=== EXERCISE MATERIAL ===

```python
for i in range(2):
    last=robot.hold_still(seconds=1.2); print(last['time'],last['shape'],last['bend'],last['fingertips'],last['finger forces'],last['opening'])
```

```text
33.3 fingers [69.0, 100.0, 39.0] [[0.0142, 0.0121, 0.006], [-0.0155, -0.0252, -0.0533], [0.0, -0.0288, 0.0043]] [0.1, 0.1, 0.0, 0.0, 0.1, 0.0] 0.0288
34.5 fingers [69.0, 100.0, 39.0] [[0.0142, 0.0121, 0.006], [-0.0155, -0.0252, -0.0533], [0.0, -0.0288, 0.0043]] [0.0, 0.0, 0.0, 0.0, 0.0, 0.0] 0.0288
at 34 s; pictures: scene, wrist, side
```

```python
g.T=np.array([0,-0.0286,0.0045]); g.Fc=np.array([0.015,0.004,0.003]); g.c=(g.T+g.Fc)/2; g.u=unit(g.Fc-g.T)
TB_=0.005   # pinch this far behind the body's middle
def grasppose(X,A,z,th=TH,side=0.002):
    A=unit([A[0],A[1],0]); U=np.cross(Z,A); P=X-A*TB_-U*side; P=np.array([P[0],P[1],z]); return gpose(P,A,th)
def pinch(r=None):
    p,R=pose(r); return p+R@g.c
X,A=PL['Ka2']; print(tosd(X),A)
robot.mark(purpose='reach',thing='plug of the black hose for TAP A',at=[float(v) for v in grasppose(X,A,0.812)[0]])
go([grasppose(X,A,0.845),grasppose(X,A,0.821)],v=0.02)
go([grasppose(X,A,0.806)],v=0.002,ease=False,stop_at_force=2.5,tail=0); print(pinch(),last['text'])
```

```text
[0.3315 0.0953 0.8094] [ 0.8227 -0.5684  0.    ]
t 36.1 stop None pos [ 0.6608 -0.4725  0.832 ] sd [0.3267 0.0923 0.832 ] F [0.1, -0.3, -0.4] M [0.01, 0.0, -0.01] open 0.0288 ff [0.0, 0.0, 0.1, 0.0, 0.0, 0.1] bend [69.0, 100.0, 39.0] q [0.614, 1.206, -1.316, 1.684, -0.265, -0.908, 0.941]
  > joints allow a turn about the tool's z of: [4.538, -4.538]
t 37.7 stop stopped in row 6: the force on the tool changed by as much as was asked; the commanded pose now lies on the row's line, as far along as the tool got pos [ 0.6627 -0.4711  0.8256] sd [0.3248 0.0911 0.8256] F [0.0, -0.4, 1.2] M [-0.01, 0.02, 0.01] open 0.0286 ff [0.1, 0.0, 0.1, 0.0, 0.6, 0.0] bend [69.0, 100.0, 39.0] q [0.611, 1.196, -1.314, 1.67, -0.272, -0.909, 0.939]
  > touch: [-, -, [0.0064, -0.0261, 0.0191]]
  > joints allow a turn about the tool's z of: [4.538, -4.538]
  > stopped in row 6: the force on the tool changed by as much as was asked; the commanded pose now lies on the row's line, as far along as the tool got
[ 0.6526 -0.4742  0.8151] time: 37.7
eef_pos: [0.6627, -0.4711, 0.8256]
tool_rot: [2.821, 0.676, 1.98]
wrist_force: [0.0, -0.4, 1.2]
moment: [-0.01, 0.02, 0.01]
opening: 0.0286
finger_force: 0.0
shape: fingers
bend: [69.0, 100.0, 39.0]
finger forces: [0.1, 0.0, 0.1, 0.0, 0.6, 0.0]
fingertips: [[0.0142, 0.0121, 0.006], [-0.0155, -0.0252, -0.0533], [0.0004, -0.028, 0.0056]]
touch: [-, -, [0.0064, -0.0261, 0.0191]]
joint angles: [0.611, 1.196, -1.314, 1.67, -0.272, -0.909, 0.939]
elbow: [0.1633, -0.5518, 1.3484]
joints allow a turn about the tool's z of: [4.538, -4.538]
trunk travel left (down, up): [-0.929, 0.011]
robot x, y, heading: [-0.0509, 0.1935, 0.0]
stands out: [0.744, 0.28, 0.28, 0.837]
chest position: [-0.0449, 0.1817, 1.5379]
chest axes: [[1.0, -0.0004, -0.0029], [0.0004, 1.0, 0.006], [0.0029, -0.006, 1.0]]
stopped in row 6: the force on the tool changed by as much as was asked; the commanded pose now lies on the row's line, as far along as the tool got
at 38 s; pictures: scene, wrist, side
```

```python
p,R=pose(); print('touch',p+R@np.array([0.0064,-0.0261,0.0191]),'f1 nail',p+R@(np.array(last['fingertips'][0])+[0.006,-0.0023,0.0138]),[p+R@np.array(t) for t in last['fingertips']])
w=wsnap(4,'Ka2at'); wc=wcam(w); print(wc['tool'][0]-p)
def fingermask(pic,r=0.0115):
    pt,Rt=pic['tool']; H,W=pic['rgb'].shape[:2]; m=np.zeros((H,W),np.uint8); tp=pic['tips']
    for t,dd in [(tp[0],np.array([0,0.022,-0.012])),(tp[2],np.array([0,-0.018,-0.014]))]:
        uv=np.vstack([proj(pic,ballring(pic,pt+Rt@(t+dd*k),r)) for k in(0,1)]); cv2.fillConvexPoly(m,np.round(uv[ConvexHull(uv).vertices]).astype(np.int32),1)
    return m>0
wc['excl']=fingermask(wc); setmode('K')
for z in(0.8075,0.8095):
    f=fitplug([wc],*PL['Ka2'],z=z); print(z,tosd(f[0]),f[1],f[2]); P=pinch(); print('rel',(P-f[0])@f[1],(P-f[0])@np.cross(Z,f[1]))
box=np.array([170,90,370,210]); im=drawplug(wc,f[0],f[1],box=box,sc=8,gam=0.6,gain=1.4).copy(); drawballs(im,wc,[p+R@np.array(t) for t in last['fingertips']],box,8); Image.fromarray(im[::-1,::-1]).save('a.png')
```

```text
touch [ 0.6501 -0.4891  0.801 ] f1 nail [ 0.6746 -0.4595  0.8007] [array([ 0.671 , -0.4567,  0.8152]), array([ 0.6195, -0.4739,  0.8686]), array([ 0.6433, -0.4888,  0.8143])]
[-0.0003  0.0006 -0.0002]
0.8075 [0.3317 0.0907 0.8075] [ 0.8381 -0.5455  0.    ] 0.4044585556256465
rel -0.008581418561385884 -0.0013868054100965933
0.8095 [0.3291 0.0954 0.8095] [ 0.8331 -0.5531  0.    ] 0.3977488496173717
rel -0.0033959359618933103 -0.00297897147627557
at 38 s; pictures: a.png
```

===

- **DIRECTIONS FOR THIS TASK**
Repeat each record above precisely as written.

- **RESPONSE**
```python
for i in range(2):
    last=robot.hold_still(seconds=1.2); print(last['time'],last['shape'],last['bend'],last['fingertips'],last['finger forces'],last['opening'])
```

```text
33.3 fingers [69.0, 100.0, 39.0] [[0.0142, 0.0121, 0.006], [-0.0155, -0.0252, -0.0533], [0.0, -0.0288, 0.0043]] [0.1, 0.1, 0.0, 0.0, 0.1, 0.0] 0.0288
34.5 fingers [69.0, 100.0, 39.0] [[0.0142, 0.0121, 0.006], [-0.0155, -0.0252, -0.0533], [0.0, -0.0288, 0.0043]] [0.0, 0.0, 0.0, 0.0, 0.0, 0.0] 0.0288
at 34 s; pictures: scene, wrist, side
```

```python
g.T=np.array([0,-0.0286,0.0045]); g.Fc=np.array([0.015,0.004,0.003]); g.c=(g.T+g.Fc)/2; g.u=unit(g.Fc-g.T)
TB_=0.005   # pinch this far behind the body's middle
def grasppose(X,A,z,th=TH,side=0.002):
    A=unit([A[0],A[1],0]); U=np.cross(Z,A); P=X-A*TB_-U*side; P=np.array([P[0],P[1],z]); return gpose(P,A,th)
def pinch(r=None):
    p,R=pose(r); return p+R@g.c
X,A=PL['Ka2']; print(tosd(X),A)
robot.mark(purpose='reach',thing='plug of the black hose for TAP A',at=[float(v) for v in grasppose(X,A,0.812)[0]])
go([grasppose(X,A,0.845),grasppose(X,A,0.821)],v=0.02)
go([grasppose(X,A,0.806)],v=0.002,ease=False,stop_at_force=2.5,tail=0); print(pinch(),last['text'])
```

```text
[0.3315 0.0953 0.8094] [ 0.8227 -0.5684  0.    ]
t 36.1 stop None pos [ 0.6608 -0.4725  0.832 ] sd [0.3267 0.0923 0.832 ] F [0.1, -0.3, -0.4] M [0.01, 0.0, -0.01] open 0.0288 ff [0.0, 0.0, 0.1, 0.0, 0.0, 0.1] bend [69.0, 100.0, 39.0] q [0.614, 1.206, -1.316, 1.684, -0.265, -0.908, 0.941]
  > joints allow a turn about the tool's z of: [4.538, -4.538]
t 37.7 stop stopped in row 6: the force on the tool changed by as much as was asked; the commanded pose now lies on the row's line, as far along as the tool got pos [ 0.6627 -0.4711  0.8256] sd [0.3248 0.0911 0.8256] F [0.0, -0.4, 1.2] M [-0.01, 0.02, 0.01] open 0.0286 ff [0.1, 0.0, 0.1, 0.0, 0.6, 0.0] bend [69.0, 100.0, 39.0] q [0.611, 1.196, -1.314, 1.67, -0.272, -0.909, 0.939]
  > touch: [-, -, [0.0064, -0.0261, 0.0191]]
  > joints allow a turn about the tool's z of: [4.538, -4.538]
  > stopped in row 6: the force on the tool changed by as much as was asked; the commanded pose now lies on the row's line, as far along as the tool got
[ 0.6526 -0.4742  0.8151] time: 37.7
eef_pos: [0.6627, -0.4711, 0.8256]
tool_rot: [2.821, 0.676, 1.98]
wrist_force: [0.0, -0.4, 1.2]
moment: [-0.01, 0.02, 0.01]
opening: 0.0286
finger_force: 0.0
shape: fingers
bend: [69.0, 100.0, 39.0]
finger forces: [0.1, 0.0, 0.1, 0.0, 0.6, 0.0]
fingertips: [[0.0142, 0.0121, 0.006], [-0.0155, -0.0252, -0.0533], [0.0004, -0.028, 0.0056]]
touch: [-, -, [0.0064, -0.0261, 0.0191]]
joint angles: [0.611, 1.196, -1.314, 1.67, -0.272, -0.909, 0.939]
elbow: [0.1633, -0.5518, 1.3484]
joints allow a turn about the tool's z of: [4.538, -4.538]
trunk travel left (down, up): [-0.929, 0.011]
robot x, y, heading: [-0.0509, 0.1935, 0.0]
stands out: [0.744, 0.28, 0.28, 0.837]
chest position: [-0.0449, 0.1817, 1.5379]
chest axes: [[1.0, -0.0004, -0.0029], [0.0004, 1.0, 0.006], [0.0029, -0.006, 1.0]]
stopped in row 6: the force on the tool changed by as much as was asked; the commanded pose now lies on the row's line, as far along as the tool got
at 38 s; pictures: scene, wrist, side
```

```python
p,R=pose(); print('touch',p+R@np.array([0.0064,-0.0261,0.0191]),'f1 nail',p+R@(np.array(last['fingertips'][0])+[0.006,-0.0023,0.0138]),[p+R@np.array(t) for t in last['fingertips']])
w=wsnap(4,'Ka2at'); wc=wcam(w); print(wc['tool'][0]-p)
def fingermask(pic,r=0.0115):
    pt,Rt=pic['tool']; H,W=pic['rgb'].shape[:2]; m=np.zeros((H,W),np.uint8); tp=pic['tips']
    for t,dd in [(tp[0],np.array([0,0.022,-0.012])),(tp[2],np.array([0,-0.018,-0.014]))]:
        uv=np.vstack([proj(pic,ballring(pic,pt+Rt@(t+dd*k),r)) for k in(0,1)]); cv2.fillConvexPoly(m,np.round(uv[ConvexHull(uv).vertices]).astype(np.int32),1)
    return m>0
wc['excl']=fingermask(wc); setmode('K')
for z in(0.8075,0.8095):
    f=fitplug([wc],*PL['Ka2'],z=z); print(z,tosd(f[0]),f[1],f[2]); P=pinch(); print('rel',(P-f[0])@f[1],(P-f[0])@np.cross(Z,f[1]))
box=np.array([170,90,370,210]); im=drawplug(wc,f[0],f[1],box=box,sc=8,gam=0.6,gain=1.4).copy(); drawballs(im,wc,[p+R@np.array(t) for t in last['fingertips']],box,8); Image.fromarray(im[::-1,::-1]).save('a.png')
```

```text
touch [ 0.6501 -0.4891  0.801 ] f1 nail [ 0.6746 -0.4595  0.8007] [array([ 0.671 , -0.4567,  0.8152]), array([ 0.6195, -0.4739,  0.8686]), array([ 0.6433, -0.4888,  0.8143])]
[-0.0003  0.0006 -0.0002]
0.8075 [0.3317 0.0907 0.8075] [ 0.8381 -0.5455  0.    ] 0.4044585556256465
rel -0.008581418561385884 -0.0013868054100965933
0.8095 [0.3291 0.0954 0.8095] [ 0.8331 -0.5531  0.    ] 0.3977488496173717
rel -0.0033959359618933103 -0.00297897147627557
at 38 s; pictures: a.png
```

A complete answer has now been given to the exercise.